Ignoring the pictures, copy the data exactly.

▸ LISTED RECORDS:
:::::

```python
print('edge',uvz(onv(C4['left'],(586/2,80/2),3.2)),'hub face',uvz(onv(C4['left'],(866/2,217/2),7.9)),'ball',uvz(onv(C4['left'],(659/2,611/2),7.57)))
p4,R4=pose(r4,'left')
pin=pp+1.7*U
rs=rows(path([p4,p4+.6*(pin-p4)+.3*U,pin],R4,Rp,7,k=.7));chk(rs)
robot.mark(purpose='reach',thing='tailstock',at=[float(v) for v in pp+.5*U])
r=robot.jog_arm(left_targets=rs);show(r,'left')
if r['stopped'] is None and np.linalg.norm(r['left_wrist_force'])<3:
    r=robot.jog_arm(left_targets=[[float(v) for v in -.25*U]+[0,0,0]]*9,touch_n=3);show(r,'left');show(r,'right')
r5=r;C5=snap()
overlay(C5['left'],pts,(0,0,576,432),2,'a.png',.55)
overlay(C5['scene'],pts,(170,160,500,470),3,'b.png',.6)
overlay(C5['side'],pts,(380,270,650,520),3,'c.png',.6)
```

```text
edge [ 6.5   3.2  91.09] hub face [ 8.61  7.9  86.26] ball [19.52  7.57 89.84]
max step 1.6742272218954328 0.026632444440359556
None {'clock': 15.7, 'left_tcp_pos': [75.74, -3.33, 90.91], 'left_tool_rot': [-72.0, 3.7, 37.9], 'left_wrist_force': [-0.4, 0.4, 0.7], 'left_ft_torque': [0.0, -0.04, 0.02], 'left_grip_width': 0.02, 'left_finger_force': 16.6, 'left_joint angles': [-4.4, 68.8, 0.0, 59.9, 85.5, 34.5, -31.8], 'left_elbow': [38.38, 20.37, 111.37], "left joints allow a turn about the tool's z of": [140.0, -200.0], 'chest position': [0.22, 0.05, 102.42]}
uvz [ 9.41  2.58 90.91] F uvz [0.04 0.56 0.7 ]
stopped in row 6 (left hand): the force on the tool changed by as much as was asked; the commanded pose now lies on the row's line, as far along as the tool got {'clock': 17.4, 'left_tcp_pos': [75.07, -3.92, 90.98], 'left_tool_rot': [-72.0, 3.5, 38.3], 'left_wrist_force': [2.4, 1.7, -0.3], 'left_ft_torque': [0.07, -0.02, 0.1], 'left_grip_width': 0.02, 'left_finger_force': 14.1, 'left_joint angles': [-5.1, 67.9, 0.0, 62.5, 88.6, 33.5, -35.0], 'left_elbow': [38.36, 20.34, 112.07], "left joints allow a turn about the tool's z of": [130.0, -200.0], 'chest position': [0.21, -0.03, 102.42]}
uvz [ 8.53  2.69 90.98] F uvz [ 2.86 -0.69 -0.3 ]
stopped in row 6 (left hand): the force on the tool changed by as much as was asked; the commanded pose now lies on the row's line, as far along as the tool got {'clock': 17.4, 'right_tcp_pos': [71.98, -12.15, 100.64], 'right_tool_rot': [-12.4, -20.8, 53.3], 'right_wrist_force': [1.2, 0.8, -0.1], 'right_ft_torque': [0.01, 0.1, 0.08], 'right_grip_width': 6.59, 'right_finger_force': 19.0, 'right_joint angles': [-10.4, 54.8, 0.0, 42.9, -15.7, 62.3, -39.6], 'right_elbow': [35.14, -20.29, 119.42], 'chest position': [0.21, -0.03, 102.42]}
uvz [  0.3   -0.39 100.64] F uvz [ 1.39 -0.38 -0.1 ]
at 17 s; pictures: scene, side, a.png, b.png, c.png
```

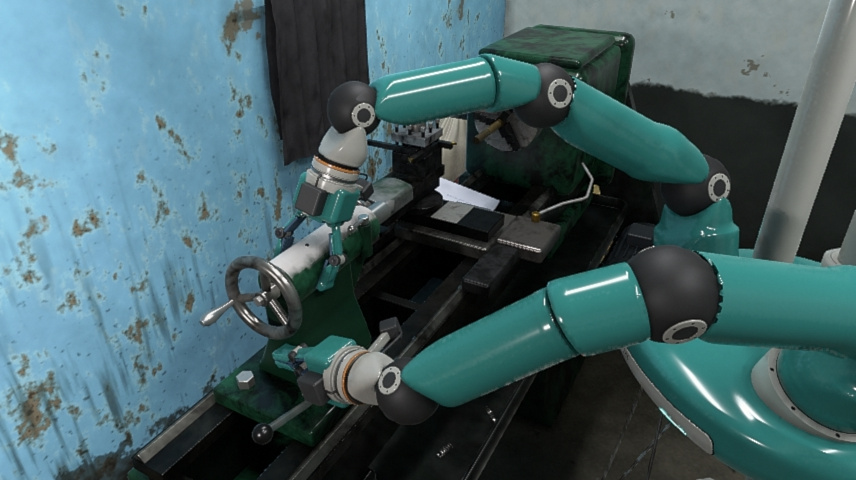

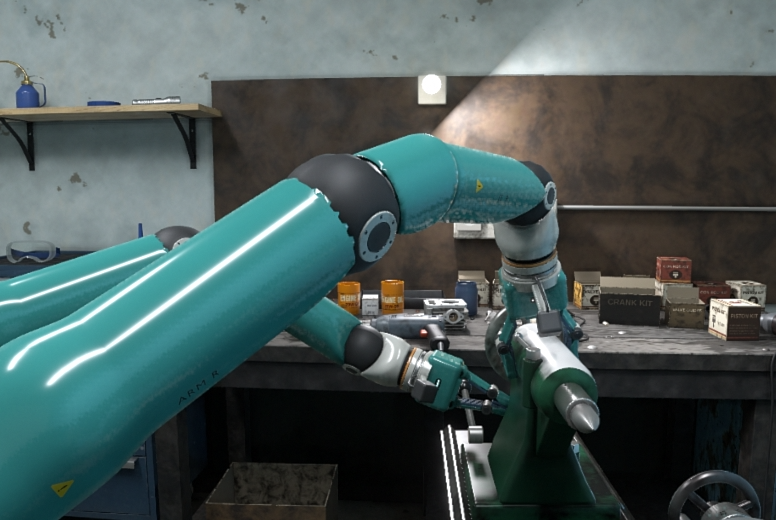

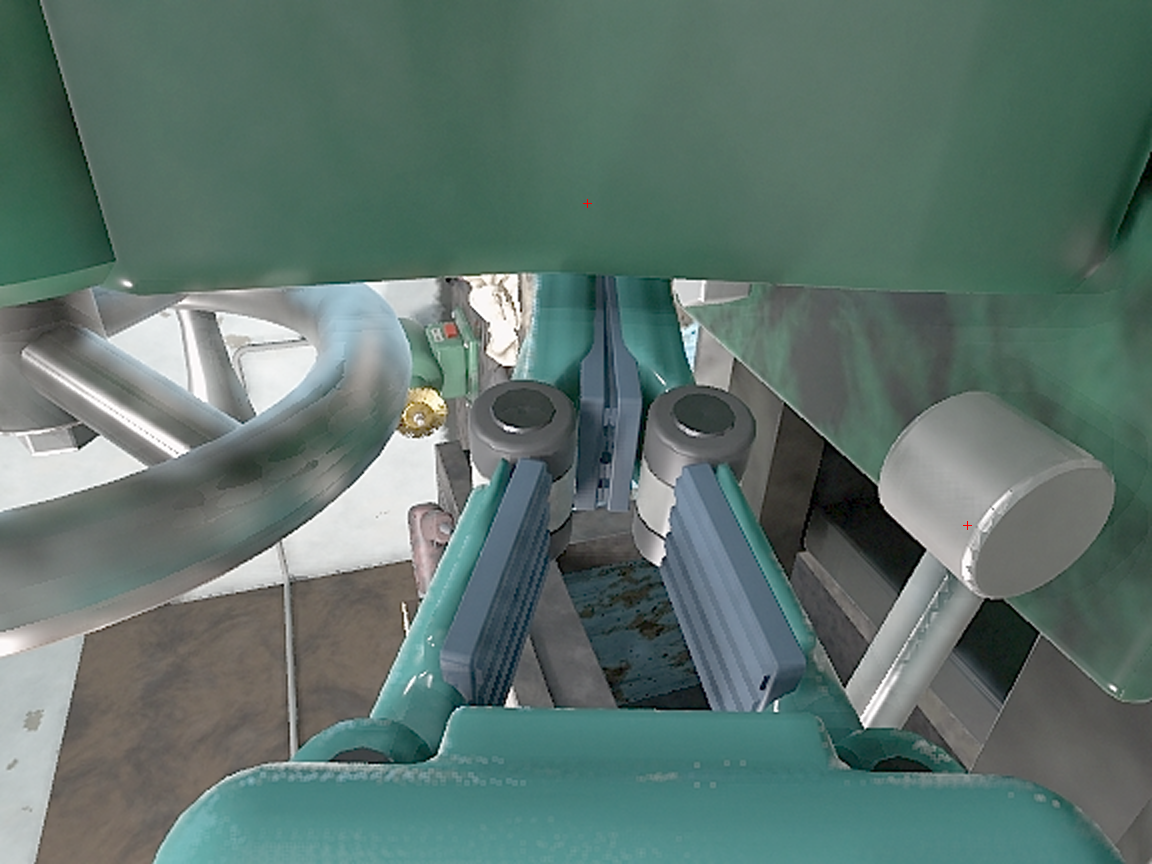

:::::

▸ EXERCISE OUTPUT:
```python
print('edge',uvz(onv(C4['left'],(586/2,80/2),3.2)),'hub face',uvz(onv(C4['left'],(866/2,217/2),7.9)),'ball',uvz(onv(C4['left'],(659/2,611/2),7.57)))
p4,R4=pose(r4,'left')
pin=pp+1.7*U
rs=rows(path([p4,p4+.6*(pin-p4)+.3*U,pin],R4,Rp,7,k=.7));chk(rs)
robot.mark(purpose='reach',thing='tailstock',at=[float(v) for v in pp+.5*U])
r=robot.jog_arm(left_targets=rs);show(r,'left')
if r['stopped'] is None and np.linalg.norm(r['left_wrist_force'])<3:
    r=robot.jog_arm(left_targets=[[float(v) for v in -.25*U]+[0,0,0]]*9,touch_n=3);show(r,'left');show(r,'right')
r5=r;C5=snap()
overlay(C5['left'],pts,(0,0,576,432),2,'a.png',.55)
overlay(C5['scene'],pts,(170,160,500,470),3,'b.png',.6)
overlay(C5['side'],pts,(380,270,650,520),3,'c.png',.6)
```

```text
edge [ 6.5   3.2  91.09] hub face [ 8.61  7.9  86.26] ball [19.52  7.57 89.84]
max step 1.6742272218954328 0.026632444440359556
None {'clock': 15.7, 'left_tcp_pos': [75.74, -3.33, 90.91], 'left_tool_rot': [-72.0, 3.7, 37.9], 'left_wrist_force': [-0.4, 0.4, 0.7], 'left_ft_torque': [0.0, -0.04, 0.02], 'left_grip_width': 0.02, 'left_finger_force': 16.6, 'left_joint angles': [-4.4, 68.8, 0.0, 59.9, 85.5, 34.5, -31.8], 'left_elbow': [38.38, 20.37, 111.37], "left joints allow a turn about the tool's z of": [140.0, -200.0], 'chest position': [0.22, 0.05, 102.42]}
uvz [ 9.41  2.58 90.91] F uvz [0.04 0.56 0.7 ]
stopped in row 6 (left hand): the force on the tool changed by as much as was asked; the commanded pose now lies on the row's line, as far along as the tool got {'clock': 17.4, 'left_tcp_pos': [75.07, -3.92, 90.98], 'left_tool_rot': [-72.0, 3.5, 38.3], 'left_wrist_force': [2.4, 1.7, -0.3], 'left_ft_torque': [0.07, -0.02, 0.1], 'left_grip_width': 0.02, 'left_finger_force': 14.1, 'left_joint angles': [-5.1, 67.9, 0.0, 62.5, 88.6, 33.5, -35.0], 'left_elbow': [38.36, 20.34, 112.07], "left joints allow a turn about the tool's z of": [130.0, -200.0], 'chest position': [0.21, -0.03, 102.42]}
uvz [ 8.53  2.69 90.98] F uvz [ 2.86 -0.69 -0.3 ]
stopped in row 6 (left hand): the force on the tool changed by as much as was asked; the commanded pose now lies on the row's line, as far along as the tool got {'clock': 17.4, 'right_tcp_pos': [71.98, -12.15, 100.64], 'right_tool_rot': [-12.4, -20.8, 53.3], 'right_wrist_force': [1.2, 0.8, -0.1], 'right_ft_torque': [0.01, 0.1, 0.08], 'right_grip_width': 6.59, 'right_finger_force': 19.0, 'right_joint angles': [-10.4, 54.8, 0.0, 42.9, -15.7, 62.3, -39.6], 'right_elbow': [35.14, -20.29, 119.42], 'chest position': [0.21, -0.03, 102.42]}
uvz [  0.3   -0.39 100.64] F uvz [ 1.39 -0.38 -0.1 ]
at 17 s; pictures: scene, side, a.png, b.png, c.png
```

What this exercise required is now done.